La liberté, c'est le choix. Mais choisir, c'est s'engager. le choix est ainsi un entre-deux entre liberté et engagement, auquel je ne puis échapper. Même si je ne choisis rien, je choisis de ne pas choisir, je m'engage, certes à rien, mais j'y suis tout de même, malgré tout. Engagé, me voici donc moins libre que je ne l'étais avant que de choisir. Il m'a fallu décider et cette décision fît d'une infinité de possibles un fait, un seul, effaçant tout ce qui aurait pu être. Il y a également l'importance du choix, laquelle est fonction de l'intensité de ce que sera l'engagement à venir. Je puis très bien avoir une idée de sa mesure avant le choix, et ainsi en amont peser le poids d'une décision en suspens. Mais cela n'est pas toujours vrai. Et puis il y a toujours de l'imprévisible, même en toute connaissance de causes. Intensité et imprévisibilité sont ainsi deux dimensions inhérentes à tout choix dont la variabilité n'appartient à personne. Mathieu, le héros de Sartre, lui qui veut être libre à tout prix, en refusant notamment ce dont il est le créateur, se trouve enserré dans ces dimensions. Mathieu pourtant décide et cherche activement les moyens de sa décision, les trouve d'ailleurs, mais le résultat n'est pas celui qu'il attendait, d'où dans un premier temps le sentiment d'être spolié des conséquences de ses actes. Imprévisibilité donc. Puis vient un temps où Mathieu prend conscience d'un vide, du peu d'intensité de ses décisions : « Mais tout ce que je fais, je le fais pour rien ; on dirait qu'on me vole les suites de mes actes ; tout se passe comme si je pouvais reprendre mes coups. Je ne sais pas ce que je donnerais pour faire un acte irrémédiable. » de tous les personnages du roman, Mathieu est celui qui revendique le plus d'être libre, mais il est aussi celui qui se perd le plus. Ou plutôt il devient très peu. La liberté, c'est choisir, c'est s'engager, mais c'est également devenir. Mathieu pourtant choisit, donc s'engage, mais il reste ce qu'il est. On peut ainsi très bien devenir ce que l'on est déjà, comme Mathieu.

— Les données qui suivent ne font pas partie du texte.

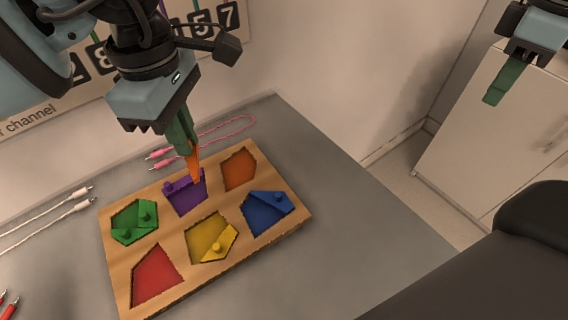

L'Age de raison continue de transmettre, comme une maladie, une succession de petites morts physiques et contagieuses, l'état de crise morale de ses personnages. Tonalité : pessimisme énergique. Beaucoup de dialogues, de misères, d'analyses, de nervosité empêchée. Les héros se regardent agir tandis qu'ils agissent. Ils se méfient des autres, d'eux-mêmes. Ils se font des crasses, des provocations. Ils s'envient, se détestent, s'aiment de travers. Ils ont des lâchetés, des élans ricanants, réprimés. Leur amour-propre est contagieux, pénible, cassant. C'est le bal morne des gestes perdus et des occasions manquées : une panoplie dont il faut se débarrasser.

Les dernières phrases de l'Age de raison méritent davantage encore d'être citées. Nous sommes trois ans avant. Mathieu croit que sa vie d'homme libre est foutue et Sartre conclut pour lui : «Déjà des morales éprouvées lui proposaient discrètement leurs services : il y avait l'épicurisme désabusé, l'indulgence souriante, la résignation, l'esprit de sérieux, le stoïcisme, tout ce qui permet de déguster, minute par minute, en connaisseur, une vie ratée.» Ce petit inventaire n'a guère vieilli : on voit depuis trente ans se multiplier à la télé, à la radio, dans la presse et l'espace public, les figures de moralisant éprouvé. Elles vantent l'éthique, la vie bonne, l'humanisme sans peine, les droits de l'homme et l'indignation en toutes et lointaines situations, dans la plus confortable abstraction. Elles apparaissent, naturellement, sous les masques de vies réussies. Cette prépondérance en dit long sur l'état d'entretien des chemins de la liberté.